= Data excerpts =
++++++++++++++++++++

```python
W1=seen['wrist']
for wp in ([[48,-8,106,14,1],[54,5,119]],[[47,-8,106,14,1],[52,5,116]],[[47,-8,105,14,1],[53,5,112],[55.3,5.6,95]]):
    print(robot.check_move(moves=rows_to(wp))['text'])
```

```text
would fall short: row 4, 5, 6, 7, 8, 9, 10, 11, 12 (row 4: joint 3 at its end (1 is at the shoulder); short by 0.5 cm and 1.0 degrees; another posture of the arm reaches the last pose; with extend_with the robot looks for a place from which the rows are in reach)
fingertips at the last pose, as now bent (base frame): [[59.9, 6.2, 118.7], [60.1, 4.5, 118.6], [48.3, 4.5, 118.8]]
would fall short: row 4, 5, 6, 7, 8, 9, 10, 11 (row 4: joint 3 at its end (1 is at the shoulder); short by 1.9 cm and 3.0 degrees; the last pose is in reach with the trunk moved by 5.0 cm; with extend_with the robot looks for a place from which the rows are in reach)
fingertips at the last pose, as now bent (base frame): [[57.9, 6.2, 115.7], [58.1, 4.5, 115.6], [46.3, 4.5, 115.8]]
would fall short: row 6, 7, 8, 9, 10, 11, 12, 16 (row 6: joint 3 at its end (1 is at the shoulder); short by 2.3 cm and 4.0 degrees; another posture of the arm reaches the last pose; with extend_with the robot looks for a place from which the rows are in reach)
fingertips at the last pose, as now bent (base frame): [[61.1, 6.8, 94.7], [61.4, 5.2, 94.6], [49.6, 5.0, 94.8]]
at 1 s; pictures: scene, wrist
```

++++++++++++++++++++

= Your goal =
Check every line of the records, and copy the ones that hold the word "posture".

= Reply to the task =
would fall short: row 4, 5, 6, 7, 8, 9, 10, 11, 12 (row 4: joint 3 at its end (1 is at the shoulder); short by 0.5 cm and 1.0 degrees; another posture of the arm reaches the last pose; with extend_with the robot looks for a place from which the rows are in reach)
would fall short: row 6, 7, 8, 9, 10, 11, 12, 16 (row 6: joint 3 at its end (1 is at the shoulder); short by 2.3 cm and 4.0 degrees; another posture of the arm reaches the last pose; with extend_with the robot looks for a place from which the rows are in reach)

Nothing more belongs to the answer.